通过这篇文章,我们将更好地理解裘德如何在传统电影语言与先锋实验之间找到平衡,并在愈加复杂的社会背景下,借由电影这一媒介探讨资本主义、民族主义和社会变革的重大议题。希望通过这些文章,您能对《二〇二五年的欧陆》这部影片,以及裘德的电影创作有更深的认识与感悟。
此外,拉杜·裘德紧接着《二〇二五年的欧陆》拍摄的《德古拉》也刚刚在洛迦诺完成了世界首映,获得了不错的媒体评价。这两部影片的拍摄地都在特兰西瓦尼亚,同样采用iPhone拍摄。片中大量运用了人工智能生成的影像,这种前沿技术与叙事手法的结合,进一步深化了影片对艺术、劳动与技术关系的探讨,彰显出导演持续探索现实与虚构边界的创作野心。
艺术评论家杰克逊·阿恩(Jackson Arn)最近写道,“本我若任其畅所欲言,终将变得乏味。” 罗马尼亚导演拉杜·裘德通过将花俏的表现手法根植于纯粹的日常琐事中,成功地约束了自己的本我。在 《二〇二五年的欧陆》接近尾声时,前教授奥尔索利娅和她以前的学生弗雷德 坐在克卢日的一座抵抗纪念碑旁,观看无人机袭击一名俄罗斯士兵的恐怖视频。奥尔索利亚现在是一名法警,当天早些时候,她发现了被她赶出地下室的一名流浪汉的尸体,她想找个地方发泄一下。他们上山,弗雷德为她唱了小夜曲——他的送货包上贴满了罗马尼亚国旗,以免与移民零工混淆。接下来,他们在灌木丛中。到目前为止,电影充满了各种想法和模糊的末日景象:罗马遗迹、机器狗、恐龙公园、兴登堡号飞艇空难的特写镜头、罗伯特·奥尔德里奇执导的原子时代噩梦《死吻》。这一切本该显得有些过于繁杂,但不知为何,裘德始终保持着平衡。
《二〇二五年的欧陆》创作的时间夹在他备受推崇的《不要太期待世界末日》和即将到来的《德古拉》之间,原本注定带有“B面”作品的气息,但它是一部丰富且有深度的作品。以罗马尼亚的住房危机为中心主题,它通过一连串触发点、视觉笑料和对比效果,向观众发起冲击。你不必回溯太久,便能想起那种信息轰炸的冲击感让人感到不适的年代,但在过去12个月中,任何刷过TikTok或Instagram Reels的人都会熟悉这种节奏,带着几分痛苦的共鸣感。没有哪位导演能够像裘德这样流畅地捕捉这种感觉,这也是为什么他是当今最重要的导演之一。

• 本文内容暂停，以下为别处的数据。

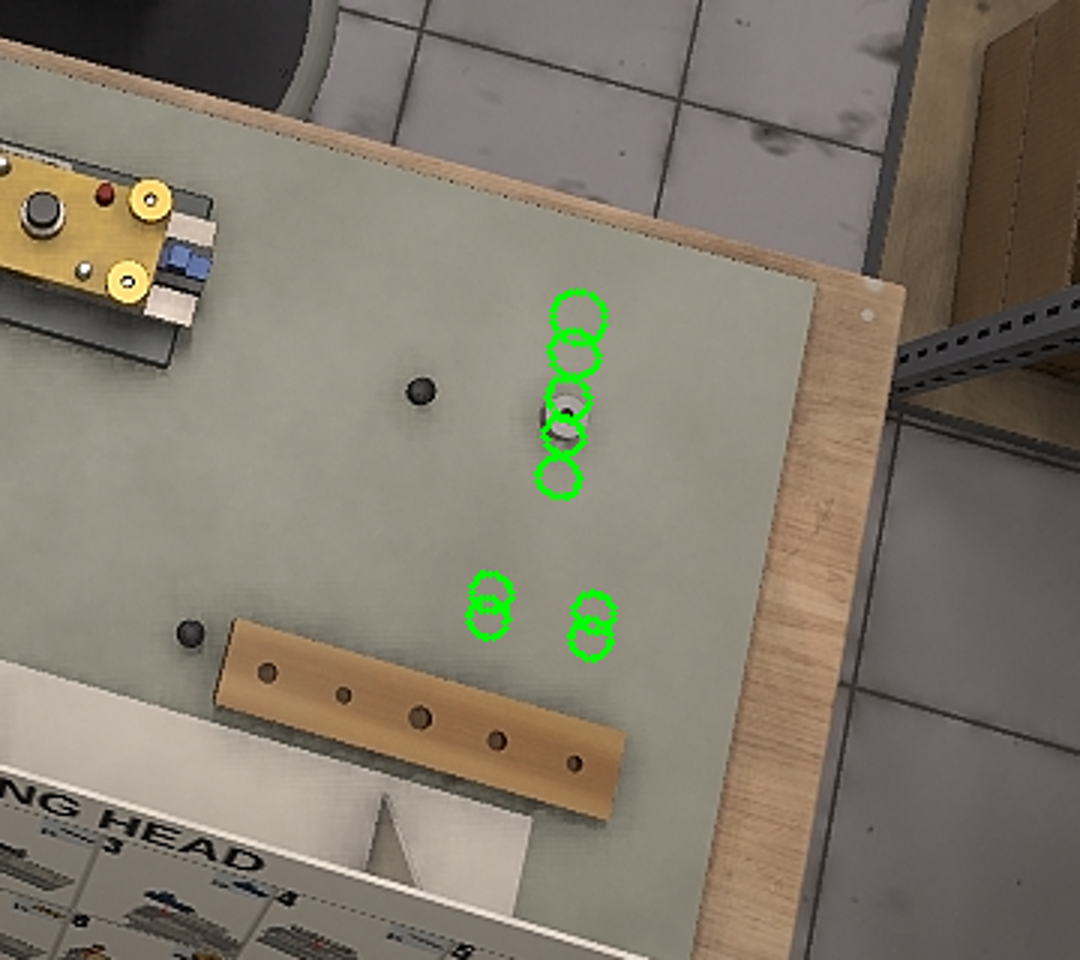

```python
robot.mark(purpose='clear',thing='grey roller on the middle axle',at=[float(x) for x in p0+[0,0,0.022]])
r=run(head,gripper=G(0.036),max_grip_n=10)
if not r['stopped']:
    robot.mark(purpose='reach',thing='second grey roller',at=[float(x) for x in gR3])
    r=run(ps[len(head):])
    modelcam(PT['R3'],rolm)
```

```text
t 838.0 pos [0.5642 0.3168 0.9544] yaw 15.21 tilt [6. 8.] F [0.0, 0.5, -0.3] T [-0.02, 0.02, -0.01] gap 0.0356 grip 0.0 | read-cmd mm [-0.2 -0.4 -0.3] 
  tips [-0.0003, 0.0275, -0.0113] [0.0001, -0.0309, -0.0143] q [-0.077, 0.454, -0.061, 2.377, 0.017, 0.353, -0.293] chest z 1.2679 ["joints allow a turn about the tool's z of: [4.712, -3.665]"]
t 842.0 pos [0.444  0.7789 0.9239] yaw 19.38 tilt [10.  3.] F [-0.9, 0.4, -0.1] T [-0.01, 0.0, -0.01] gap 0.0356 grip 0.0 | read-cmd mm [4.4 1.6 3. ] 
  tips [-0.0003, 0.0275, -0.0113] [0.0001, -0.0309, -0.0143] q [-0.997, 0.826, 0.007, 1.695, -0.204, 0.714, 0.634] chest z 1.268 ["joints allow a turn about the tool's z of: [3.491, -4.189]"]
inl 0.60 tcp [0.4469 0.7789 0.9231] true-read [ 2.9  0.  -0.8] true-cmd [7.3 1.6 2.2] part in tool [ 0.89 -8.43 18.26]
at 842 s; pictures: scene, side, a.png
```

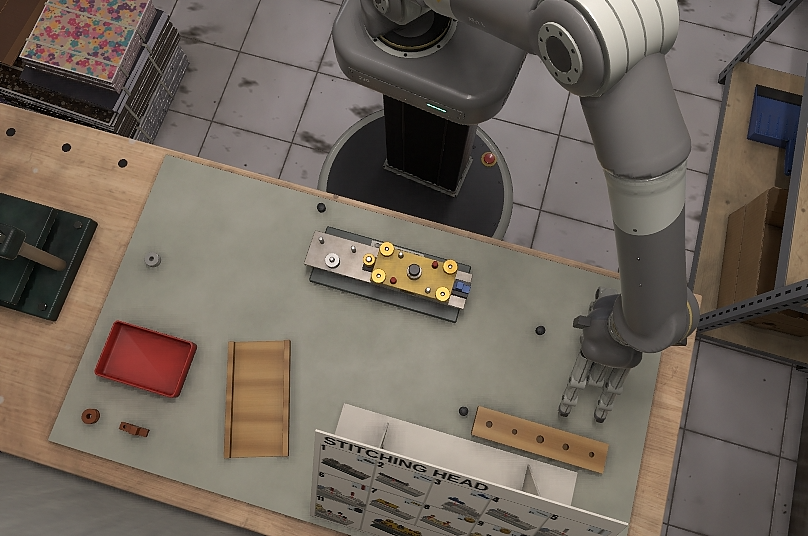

《二〇二五年的欧陆》从即将被驱逐的流浪汉在恐龙公园捡瓶子开始。那天晚上,他在房间里入睡时,警察来威胁要将他赶出去。他不愿流落街头,决定自缢身亡。当奥尔索利娅第二天发现他的尸体时,她遭遇了道德崩溃,像裘德电影中的许多主角一样,开始在城市中漫游,寻找安慰、肯定和认同——起初是通过她的伴侣,后来是通过她的母亲、最好的朋友和牧师。(导演在新闻稿中表示,这是对罗西里尼《1951年的欧洲》的致敬,这一情感也在其海报中得以体现。)裘德借助这一可靠的框架,深入探讨了多个话题:民族主义与信仰、后苏联资本主义的荼毒(这些都是经典素材),以及当前的住房危机。这部作品并不算是顶级之作(影像有些粗糙,且有些地方存在明显的拖延),但《二〇二五年的欧陆》每十分钟所展现的内容,比许多电影(即使是那些号称引人深思的电影)整个片长所能呈现的要丰富得多。

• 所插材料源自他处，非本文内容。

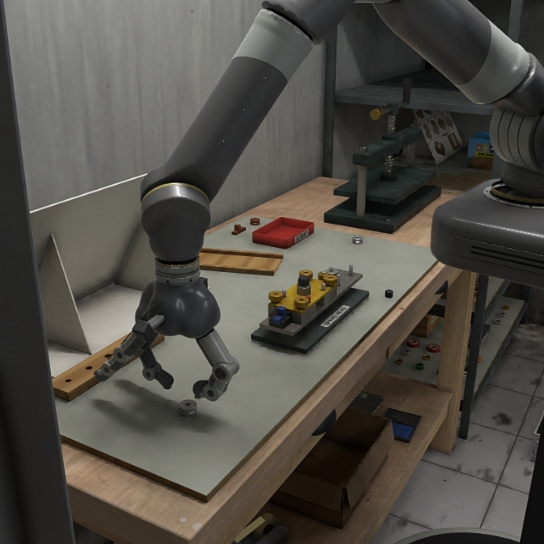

一位早期观看过预映的朋友向我形容《二〇二五年的欧陆》是裘德进入了他的“洪常秀阶段”,指的是这位韩国导演对其电影的精炼,更注重数量、控制力和自发性,而非所谓的“制作价值”。裘德是少数几位能够与洪相抗衡的导演之一,而《二〇二五年的欧陆》确实带有些许韩国导演的精髓:这是一部看似随意拍摄的电影,围绕三四个广泛的对话构建,且其中的角色常常酩酊大醉。另一种解读是,他已经达到了类似的地位。当《倒霉,发狂》在疫情期间获得金熊奖时,大家都感到震惊,但即便是主流评论家也将《不要太期待世界末日》列入了年终最佳电影名单。如今,裘德已经被马丁·斯科塞斯提及。他是一个独具匠心的艺术家,充满创意,且无需再证明自己。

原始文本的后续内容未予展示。